Apollo Federation allows users to specify @authenticated, @requiresScopes, and @policy directives to protect fields at the field level. The @requires directive allows a field to depend on data from other fields in the schema, and @fromContext allows a field to use values from the execution context. However, Apollo Router does not enforce access control requirements on these transitively-accessed fields, and Apollo Federation did not require that fields using @requires or @fromContext have the same access control as the fields they depend on.
At execution time, when a field decorated with @requires or @fromContext was resolved, the Router would fetch the required dependency fields from subgraphs without checking whether those fields had their own access control requirements. Access control directives applied to these dependency fields were only enforced when those fields appeared explicitly in the query. If the protected fields were accessed solely as transitive dependencies (in other words, fetched to satisfy @requires or @fromContext but not directly requested) their access control requirements were silently ignored.
This discrepancy between where access controls could be defined (on any field) and where it was enforced (only on explicitly queried fields) leads to unexpected runtime security gaps.
This vulnerability impacts Apollo Federation customers with supergraphs defining @authenticated, @requiresScopes, or @policy directives on fields that are also specified as dependencies in @requires or @fromContext directives.
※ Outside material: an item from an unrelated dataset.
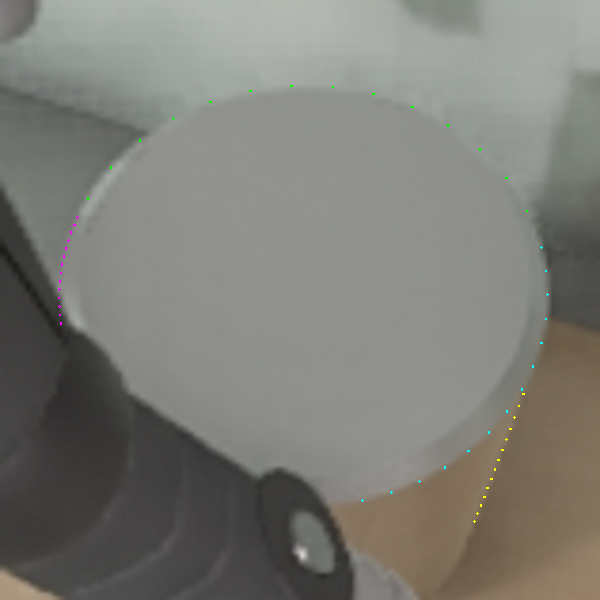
The vulnerability could allow a malicious actor to craft a query that indirectly accesses protected fields, allowing them to bypass field-level access control. By querying only fields that depend on protected data (via @requires or @fromContext) without explicitly requesting the protected fields themselves, an attacker could retrieve sensitive information without meeting the access control requirements.
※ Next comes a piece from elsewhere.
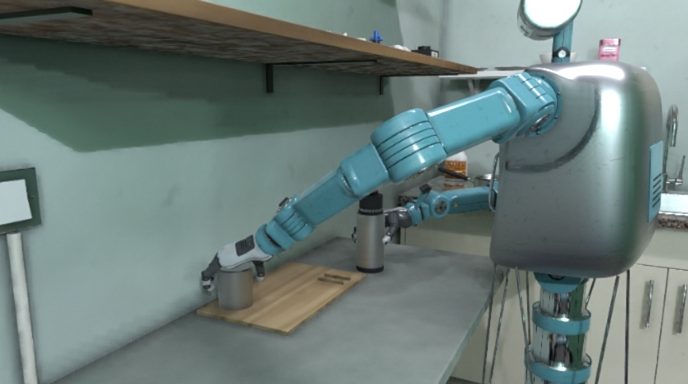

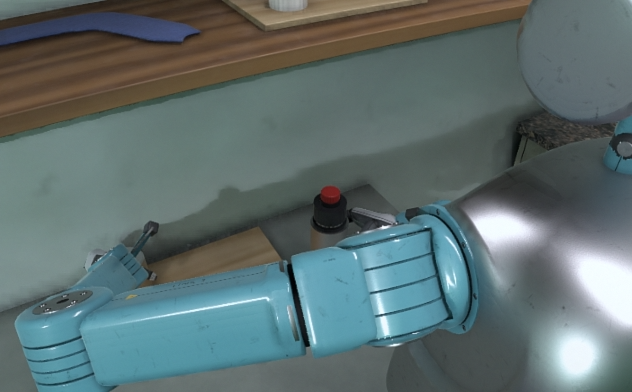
This vulnerability has been fixed in Apollo Federation by updating composition logic to validate that access control requirements on @requires and @fromContext dependency fields match the resolving field's requirements.
Note that this is a breaking change to Apollo Federation, as it no longer allows fields using @requires or @fromContext to have different access control directives from the fields they depend on. You will need to update your subgraphs to ensure that the access control requirements on fields using @requires or @fromContext match the access control directives on the referenced fields.
If you are using the Apollo Studio build pipeline with Federation version 2.9 or above, then this patch version update is automatic and you only need to adjust the access control requirements in your subgraph schemas as mentioned above.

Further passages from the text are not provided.